MacLean's desire to have more input led him to do postgraduate training in epidemiology and public health at the University of Toronto. That led to a job as medical officer of health for the City of Halifax. But still it wasn't enough.
"I really enjoyed the work, but I found a lot of unanswered questions there too, so I started to do some research. But that's hard to do in a government bureaucracy." And then Dalhousie University came calling, and MacLean was at last able to spend his time looking for the answers to the questions that affect us as a population. He is perhaps best known for his work in heart health and with studies like one completed last year that indicates Americans are faring better than Canadians in preventing, treating, and educating people about high blood pressure.
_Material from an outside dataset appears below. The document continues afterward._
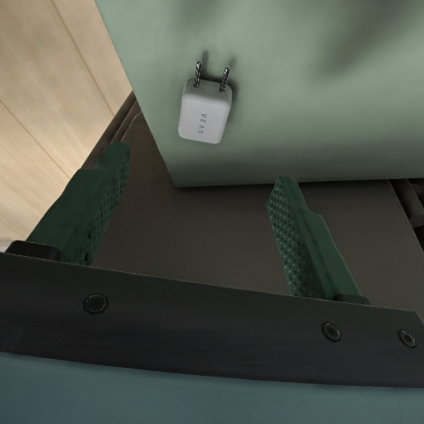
Now MacLean is heading up SFU's new Institute for Health Research and Education (IHRE), where he continues to explore the policy and education issues that drive him. His aim is to bring together health researchers from all departments to make SFU a multidisciplinary national centre of excellence on health research and education.
At first glance, one might not think of SFU as a potential centre of excellence in health, but MacLean points out that the university has more than 110 researchers who identify themselves as mainstream health researchers. We don't have a medical school but MacLean says that's not a problem.
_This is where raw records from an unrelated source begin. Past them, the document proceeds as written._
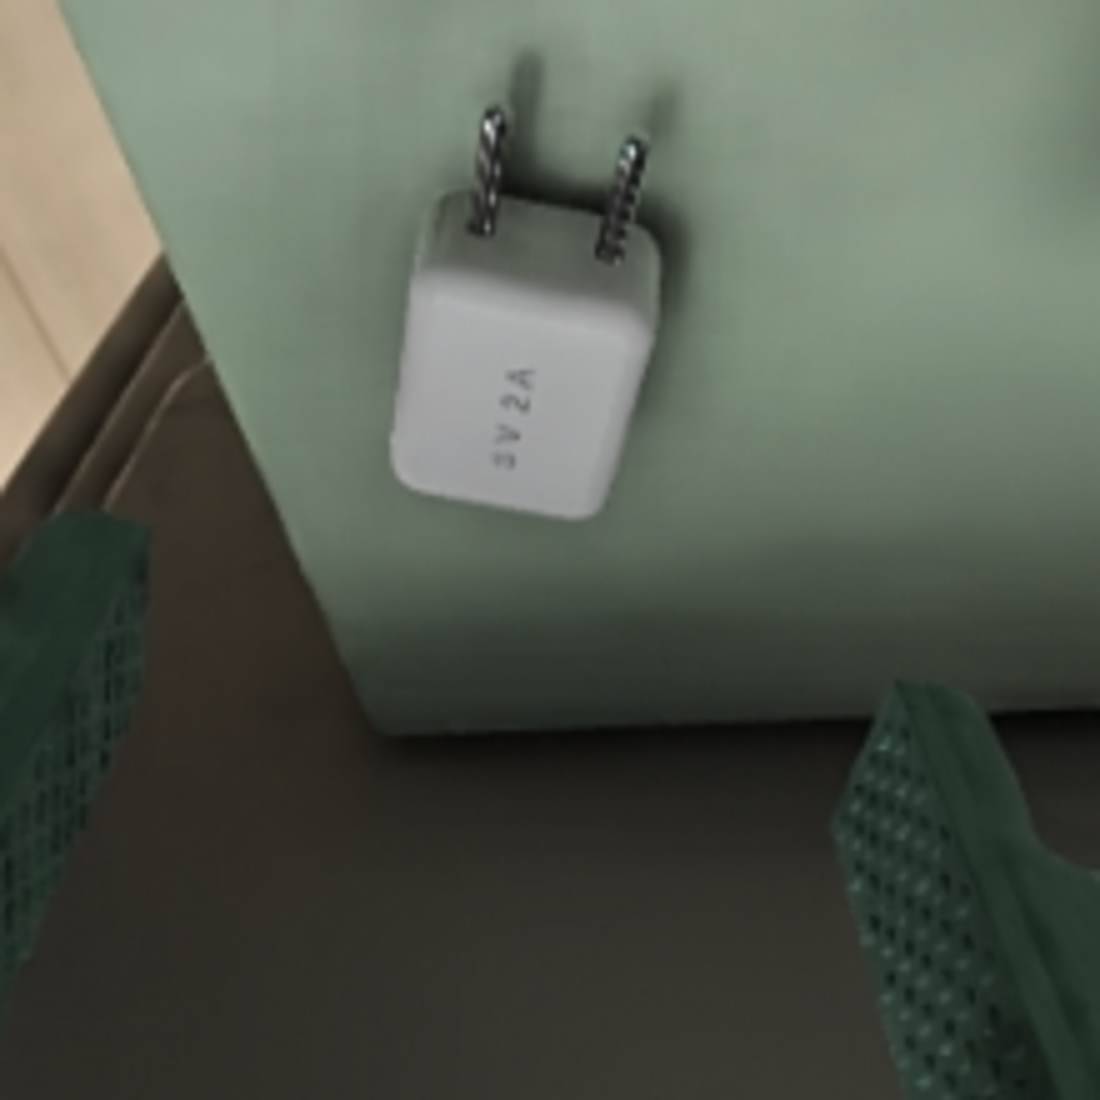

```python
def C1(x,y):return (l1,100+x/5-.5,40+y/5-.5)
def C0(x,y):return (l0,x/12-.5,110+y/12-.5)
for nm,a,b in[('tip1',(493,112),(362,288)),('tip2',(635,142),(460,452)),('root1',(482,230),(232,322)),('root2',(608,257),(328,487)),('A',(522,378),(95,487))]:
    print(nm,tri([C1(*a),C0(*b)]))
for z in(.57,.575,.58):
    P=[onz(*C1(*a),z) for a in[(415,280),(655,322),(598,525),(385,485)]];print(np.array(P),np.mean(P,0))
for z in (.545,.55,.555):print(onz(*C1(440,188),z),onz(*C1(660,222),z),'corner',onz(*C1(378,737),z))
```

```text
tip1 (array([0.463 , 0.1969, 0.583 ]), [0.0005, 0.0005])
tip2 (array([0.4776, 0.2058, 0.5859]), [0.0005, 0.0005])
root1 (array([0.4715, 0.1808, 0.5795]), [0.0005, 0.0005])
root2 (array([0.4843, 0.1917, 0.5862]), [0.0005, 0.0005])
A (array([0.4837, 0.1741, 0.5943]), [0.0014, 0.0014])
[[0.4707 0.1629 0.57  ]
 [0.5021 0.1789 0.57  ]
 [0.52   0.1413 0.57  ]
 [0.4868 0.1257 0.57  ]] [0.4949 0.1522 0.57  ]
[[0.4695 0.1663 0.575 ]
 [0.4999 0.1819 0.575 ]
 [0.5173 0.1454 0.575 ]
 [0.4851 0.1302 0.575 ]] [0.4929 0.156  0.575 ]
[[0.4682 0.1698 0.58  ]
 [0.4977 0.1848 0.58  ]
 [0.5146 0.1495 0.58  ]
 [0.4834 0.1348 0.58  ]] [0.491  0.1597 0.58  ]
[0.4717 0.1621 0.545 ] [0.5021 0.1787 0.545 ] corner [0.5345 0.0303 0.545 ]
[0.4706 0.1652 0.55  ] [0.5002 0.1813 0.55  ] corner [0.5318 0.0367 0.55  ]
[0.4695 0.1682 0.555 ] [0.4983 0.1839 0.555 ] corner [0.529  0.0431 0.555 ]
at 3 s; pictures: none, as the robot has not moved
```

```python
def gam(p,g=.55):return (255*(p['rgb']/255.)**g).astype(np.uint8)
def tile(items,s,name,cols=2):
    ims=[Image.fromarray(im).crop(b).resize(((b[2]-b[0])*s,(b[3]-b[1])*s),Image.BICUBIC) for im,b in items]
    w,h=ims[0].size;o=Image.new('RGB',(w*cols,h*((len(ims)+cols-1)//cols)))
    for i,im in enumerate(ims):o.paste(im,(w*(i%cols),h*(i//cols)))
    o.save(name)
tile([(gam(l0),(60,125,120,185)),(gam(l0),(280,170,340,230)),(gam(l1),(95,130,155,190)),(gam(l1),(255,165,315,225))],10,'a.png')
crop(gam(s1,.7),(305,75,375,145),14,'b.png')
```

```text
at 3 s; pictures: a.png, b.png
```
"There are advantages and disadvantages in being attached to a medical school," he says. "When I came to see what SFU had to offer, I realized that not having a medical school is not an issue. "
IHRE is a strategic initiative by the university to enhance the capacity and infrastructure for research in health and education and to take full advantage of the increasing national and provincial support for research and training. MacLean sees his role as one of trying to find approaches and vehicles to promote interdisciplinary research among the various individuals within different faculties. "One of the issues at SFU is that research is being done in an unconventional configuration and we need to figure out how to deal with that in order to be as effective as we can be."
Health policy should be of critical interest to everyone,
particularly now, says MacLean. "The whole course of our lives is often determined because someone, somewhere put some policy in place. My view is that policy matters, that this is the best country in the world in terms of health care, and that we need to keep it so."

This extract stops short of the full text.